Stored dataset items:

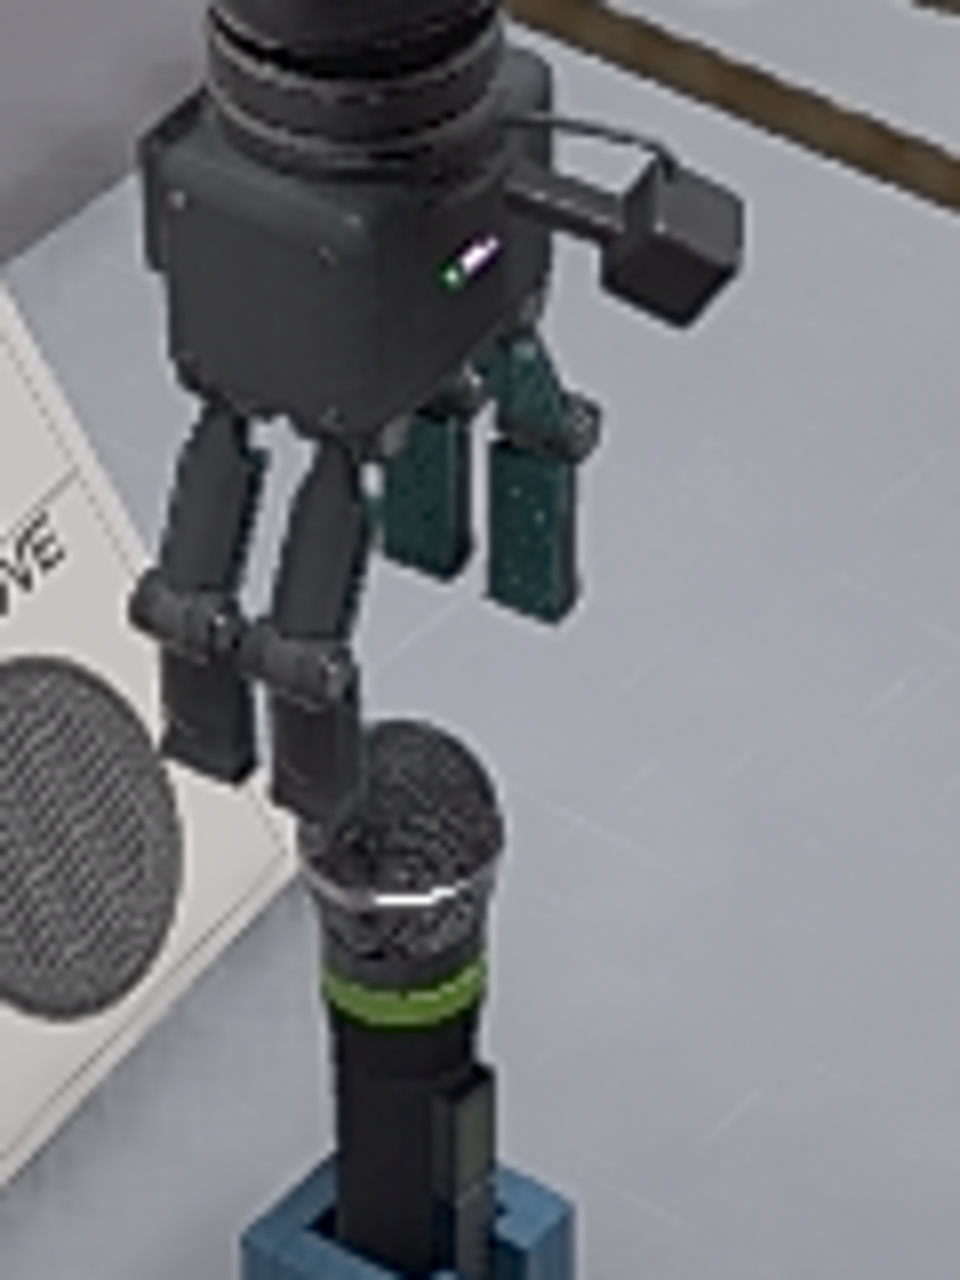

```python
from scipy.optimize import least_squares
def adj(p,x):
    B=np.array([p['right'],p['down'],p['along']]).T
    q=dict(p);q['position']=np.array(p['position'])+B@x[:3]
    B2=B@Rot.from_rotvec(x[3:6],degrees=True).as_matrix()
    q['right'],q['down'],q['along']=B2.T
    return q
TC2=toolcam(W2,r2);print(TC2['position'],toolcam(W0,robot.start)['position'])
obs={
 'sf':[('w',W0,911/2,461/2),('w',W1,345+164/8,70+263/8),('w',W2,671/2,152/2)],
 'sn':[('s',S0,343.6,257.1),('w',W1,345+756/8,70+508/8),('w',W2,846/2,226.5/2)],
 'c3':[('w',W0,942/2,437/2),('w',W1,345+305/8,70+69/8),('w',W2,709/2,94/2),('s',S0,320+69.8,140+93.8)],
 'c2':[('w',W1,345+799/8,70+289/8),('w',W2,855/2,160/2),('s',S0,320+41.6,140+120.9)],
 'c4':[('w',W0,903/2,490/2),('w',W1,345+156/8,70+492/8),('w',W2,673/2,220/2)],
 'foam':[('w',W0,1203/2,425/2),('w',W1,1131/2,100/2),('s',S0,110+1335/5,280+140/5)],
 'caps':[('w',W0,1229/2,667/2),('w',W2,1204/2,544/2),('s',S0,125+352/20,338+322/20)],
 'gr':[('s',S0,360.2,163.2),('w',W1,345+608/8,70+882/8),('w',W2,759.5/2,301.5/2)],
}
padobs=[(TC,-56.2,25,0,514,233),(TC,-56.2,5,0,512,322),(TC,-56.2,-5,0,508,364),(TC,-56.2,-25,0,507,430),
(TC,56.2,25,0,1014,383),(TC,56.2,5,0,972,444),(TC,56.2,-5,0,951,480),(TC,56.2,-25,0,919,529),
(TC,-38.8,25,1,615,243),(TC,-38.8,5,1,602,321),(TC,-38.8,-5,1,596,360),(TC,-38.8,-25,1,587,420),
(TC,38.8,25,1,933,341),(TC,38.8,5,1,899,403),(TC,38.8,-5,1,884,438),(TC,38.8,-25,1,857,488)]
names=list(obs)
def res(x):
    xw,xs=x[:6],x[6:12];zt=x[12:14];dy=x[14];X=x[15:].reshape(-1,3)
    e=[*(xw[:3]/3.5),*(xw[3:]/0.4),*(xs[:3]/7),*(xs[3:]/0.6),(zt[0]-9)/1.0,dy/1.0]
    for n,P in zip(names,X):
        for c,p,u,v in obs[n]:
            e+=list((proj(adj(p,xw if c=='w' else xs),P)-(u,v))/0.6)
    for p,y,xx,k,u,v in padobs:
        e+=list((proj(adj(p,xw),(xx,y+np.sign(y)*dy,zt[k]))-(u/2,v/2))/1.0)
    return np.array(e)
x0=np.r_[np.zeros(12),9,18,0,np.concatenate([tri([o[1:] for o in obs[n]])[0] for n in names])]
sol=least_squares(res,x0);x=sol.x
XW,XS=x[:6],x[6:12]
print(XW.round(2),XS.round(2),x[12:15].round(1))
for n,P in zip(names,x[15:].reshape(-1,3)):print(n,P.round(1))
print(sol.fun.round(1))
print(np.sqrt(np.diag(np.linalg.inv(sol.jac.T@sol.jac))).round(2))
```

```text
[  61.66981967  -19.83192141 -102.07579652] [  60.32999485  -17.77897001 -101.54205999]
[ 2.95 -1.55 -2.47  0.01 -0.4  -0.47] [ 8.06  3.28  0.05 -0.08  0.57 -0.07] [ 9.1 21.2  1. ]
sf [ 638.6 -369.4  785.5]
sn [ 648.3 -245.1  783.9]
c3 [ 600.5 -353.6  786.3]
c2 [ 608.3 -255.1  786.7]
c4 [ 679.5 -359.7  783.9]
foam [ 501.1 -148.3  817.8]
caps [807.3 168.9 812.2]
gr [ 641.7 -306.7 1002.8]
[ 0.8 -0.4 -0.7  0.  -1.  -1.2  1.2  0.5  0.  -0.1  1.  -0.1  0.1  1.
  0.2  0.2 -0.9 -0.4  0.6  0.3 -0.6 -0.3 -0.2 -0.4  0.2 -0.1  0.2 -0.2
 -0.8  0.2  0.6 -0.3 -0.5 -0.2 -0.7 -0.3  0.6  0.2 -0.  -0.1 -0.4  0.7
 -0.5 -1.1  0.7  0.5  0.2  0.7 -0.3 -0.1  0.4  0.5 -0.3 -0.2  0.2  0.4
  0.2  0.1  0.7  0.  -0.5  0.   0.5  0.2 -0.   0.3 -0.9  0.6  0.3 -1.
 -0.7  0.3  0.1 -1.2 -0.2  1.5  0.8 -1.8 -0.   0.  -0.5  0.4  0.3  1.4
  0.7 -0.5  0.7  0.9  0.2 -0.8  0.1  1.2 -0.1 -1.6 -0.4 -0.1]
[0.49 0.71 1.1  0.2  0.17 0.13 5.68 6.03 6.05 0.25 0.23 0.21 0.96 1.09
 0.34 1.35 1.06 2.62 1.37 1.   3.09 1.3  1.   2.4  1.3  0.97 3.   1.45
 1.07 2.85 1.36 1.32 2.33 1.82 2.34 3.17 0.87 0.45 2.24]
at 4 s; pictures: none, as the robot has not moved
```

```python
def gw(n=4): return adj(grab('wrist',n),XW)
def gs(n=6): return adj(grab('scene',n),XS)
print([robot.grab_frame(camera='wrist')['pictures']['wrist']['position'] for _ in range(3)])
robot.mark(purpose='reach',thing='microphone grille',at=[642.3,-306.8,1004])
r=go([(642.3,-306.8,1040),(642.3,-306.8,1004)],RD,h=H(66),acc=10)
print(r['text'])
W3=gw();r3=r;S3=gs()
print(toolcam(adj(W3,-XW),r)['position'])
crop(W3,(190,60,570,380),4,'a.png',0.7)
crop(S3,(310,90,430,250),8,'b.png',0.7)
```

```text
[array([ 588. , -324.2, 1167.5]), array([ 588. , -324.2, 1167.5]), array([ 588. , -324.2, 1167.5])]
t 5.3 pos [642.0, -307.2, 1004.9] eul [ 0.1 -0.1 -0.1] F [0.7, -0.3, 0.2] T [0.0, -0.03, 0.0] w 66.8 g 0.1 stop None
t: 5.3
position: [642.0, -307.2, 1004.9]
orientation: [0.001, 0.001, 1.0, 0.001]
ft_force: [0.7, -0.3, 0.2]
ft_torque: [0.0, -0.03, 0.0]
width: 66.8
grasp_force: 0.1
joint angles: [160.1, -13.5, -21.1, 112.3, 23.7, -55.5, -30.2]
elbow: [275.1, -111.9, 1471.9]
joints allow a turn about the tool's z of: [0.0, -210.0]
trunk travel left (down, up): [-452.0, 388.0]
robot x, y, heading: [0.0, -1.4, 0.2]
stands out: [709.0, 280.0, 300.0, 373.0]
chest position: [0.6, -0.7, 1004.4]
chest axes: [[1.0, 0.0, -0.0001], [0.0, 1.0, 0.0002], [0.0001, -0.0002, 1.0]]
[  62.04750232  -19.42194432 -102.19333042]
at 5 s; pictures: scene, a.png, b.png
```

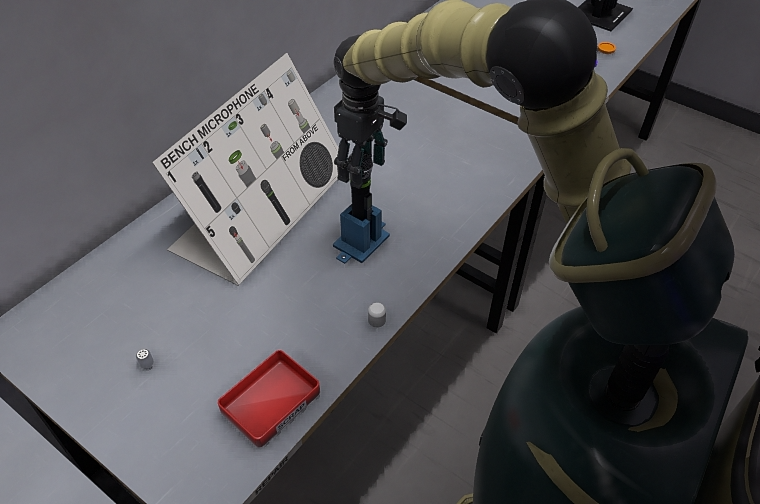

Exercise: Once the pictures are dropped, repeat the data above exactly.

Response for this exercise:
```python
from scipy.optimize import least_squares
def adj(p,x):
    B=np.array([p['right'],p['down'],p['along']]).T
    q=dict(p);q['position']=np.array(p['position'])+B@x[:3]
    B2=B@Rot.from_rotvec(x[3:6],degrees=True).as_matrix()
    q['right'],q['down'],q['along']=B2.T
    return q
TC2=toolcam(W2,r2);print(TC2['position'],toolcam(W0,robot.start)['position'])
obs={
 'sf':[('w',W0,911/2,461/2),('w',W1,345+164/8,70+263/8),('w',W2,671/2,152/2)],
 'sn':[('s',S0,343.6,257.1),('w',W1,345+756/8,70+508/8),('w',W2,846/2,226.5/2)],
 'c3':[('w',W0,942/2,437/2),('w',W1,345+305/8,70+69/8),('w',W2,709/2,94/2),('s',S0,320+69.8,140+93.8)],
 'c2':[('w',W1,345+799/8,70+289/8),('w',W2,855/2,160/2),('s',S0,320+41.6,140+120.9)],
 'c4':[('w',W0,903/2,490/2),('w',W1,345+156/8,70+492/8),('w',W2,673/2,220/2)],
 'foam':[('w',W0,1203/2,425/2),('w',W1,1131/2,100/2),('s',S0,110+1335/5,280+140/5)],
 'caps':[('w',W0,1229/2,667/2),('w',W2,1204/2,544/2),('s',S0,125+352/20,338+322/20)],
 'gr':[('s',S0,360.2,163.2),('w',W1,345+608/8,70+882/8),('w',W2,759.5/2,301.5/2)],
}
padobs=[(TC,-56.2,25,0,514,233),(TC,-56.2,5,0,512,322),(TC,-56.2,-5,0,508,364),(TC,-56.2,-25,0,507,430),
(TC,56.2,25,0,1014,383),(TC,56.2,5,0,972,444),(TC,56.2,-5,0,951,480),(TC,56.2,-25,0,919,529),
(TC,-38.8,25,1,615,243),(TC,-38.8,5,1,602,321),(TC,-38.8,-5,1,596,360),(TC,-38.8,-25,1,587,420),
(TC,38.8,25,1,933,341),(TC,38.8,5,1,899,403),(TC,38.8,-5,1,884,438),(TC,38.8,-25,1,857,488)]
names=list(obs)
def res(x):
    xw,xs=x[:6],x[6:12];zt=x[12:14];dy=x[14];X=x[15:].reshape(-1,3)
    e=[*(xw[:3]/3.5),*(xw[3:]/0.4),*(xs[:3]/7),*(xs[3:]/0.6),(zt[0]-9)/1.0,dy/1.0]
    for n,P in zip(names,X):
        for c,p,u,v in obs[n]:
            e+=list((proj(adj(p,xw if c=='w' else xs),P)-(u,v))/0.6)
    for p,y,xx,k,u,v in padobs:
        e+=list((proj(adj(p,xw),(xx,y+np.sign(y)*dy,zt[k]))-(u/2,v/2))/1.0)
    return np.array(e)
x0=np.r_[np.zeros(12),9,18,0,np.concatenate([tri([o[1:] for o in obs[n]])[0] for n in names])]
sol=least_squares(res,x0);x=sol.x
XW,XS=x[:6],x[6:12]
print(XW.round(2),XS.round(2),x[12:15].round(1))
for n,P in zip(names,x[15:].reshape(-1,3)):print(n,P.round(1))
print(sol.fun.round(1))
print(np.sqrt(np.diag(np.linalg.inv(sol.jac.T@sol.jac))).round(2))
```

```text
[  61.66981967  -19.83192141 -102.07579652] [  60.32999485  -17.77897001 -101.54205999]
[ 2.95 -1.55 -2.47  0.01 -0.4  -0.47] [ 8.06  3.28  0.05 -0.08  0.57 -0.07] [ 9.1 21.2  1. ]
sf [ 638.6 -369.4  785.5]
sn [ 648.3 -245.1  783.9]
c3 [ 600.5 -353.6  786.3]
c2 [ 608.3 -255.1  786.7]
c4 [ 679.5 -359.7  783.9]
foam [ 501.1 -148.3  817.8]
caps [807.3 168.9 812.2]
gr [ 641.7 -306.7 1002.8]
[ 0.8 -0.4 -0.7  0.  -1.  -1.2  1.2  0.5  0.  -0.1  1.  -0.1  0.1  1.
  0.2  0.2 -0.9 -0.4  0.6  0.3 -0.6 -0.3 -0.2 -0.4  0.2 -0.1  0.2 -0.2
 -0.8  0.2  0.6 -0.3 -0.5 -0.2 -0.7 -0.3  0.6  0.2 -0.  -0.1 -0.4  0.7
 -0.5 -1.1  0.7  0.5  0.2  0.7 -0.3 -0.1  0.4  0.5 -0.3 -0.2  0.2  0.4
  0.2  0.1  0.7  0.  -0.5  0.   0.5  0.2 -0.   0.3 -0.9  0.6  0.3 -1.
 -0.7  0.3  0.1 -1.2 -0.2  1.5  0.8 -1.8 -0.   0.  -0.5  0.4  0.3  1.4
  0.7 -0.5  0.7  0.9  0.2 -0.8  0.1  1.2 -0.1 -1.6 -0.4 -0.1]
[0.49 0.71 1.1  0.2  0.17 0.13 5.68 6.03 6.05 0.25 0.23 0.21 0.96 1.09
 0.34 1.35 1.06 2.62 1.37 1.   3.09 1.3  1.   2.4  1.3  0.97 3.   1.45
 1.07 2.85 1.36 1.32 2.33 1.82 2.34 3.17 0.87 0.45 2.24]
at 4 s; pictures: none, as the robot has not moved
```

```python
def gw(n=4): return adj(grab('wrist',n),XW)
def gs(n=6): return adj(grab('scene',n),XS)
print([robot.grab_frame(camera='wrist')['pictures']['wrist']['position'] for _ in range(3)])
robot.mark(purpose='reach',thing='microphone grille',at=[642.3,-306.8,1004])
r=go([(642.3,-306.8,1040),(642.3,-306.8,1004)],RD,h=H(66),acc=10)
print(r['text'])
W3=gw();r3=r;S3=gs()
print(toolcam(adj(W3,-XW),r)['position'])
crop(W3,(190,60,570,380),4,'a.png',0.7)
crop(S3,(310,90,430,250),8,'b.png',0.7)
```

```text
[array([ 588. , -324.2, 1167.5]), array([ 588. , -324.2, 1167.5]), array([ 588. , -324.2, 1167.5])]
t 5.3 pos [642.0, -307.2, 1004.9] eul [ 0.1 -0.1 -0.1] F [0.7, -0.3, 0.2] T [0.0, -0.03, 0.0] w 66.8 g 0.1 stop None
t: 5.3
position: [642.0, -307.2, 1004.9]
orientation: [0.001, 0.001, 1.0, 0.001]
ft_force: [0.7, -0.3, 0.2]
ft_torque: [0.0, -0.03, 0.0]
width: 66.8
grasp_force: 0.1
joint angles: [160.1, -13.5, -21.1, 112.3, 23.7, -55.5, -30.2]
elbow: [275.1, -111.9, 1471.9]
joints allow a turn about the tool's z of: [0.0, -210.0]
trunk travel left (down, up): [-452.0, 388.0]
robot x, y, heading: [0.0, -1.4, 0.2]
stands out: [709.0, 280.0, 300.0, 373.0]
chest position: [0.6, -0.7, 1004.4]
chest axes: [[1.0, 0.0, -0.0001], [0.0, 1.0, 0.0002], [0.0001, -0.0002, 1.0]]
[  62.04750232  -19.42194432 -102.19333042]
at 5 s; pictures: scene, a.png, b.png
```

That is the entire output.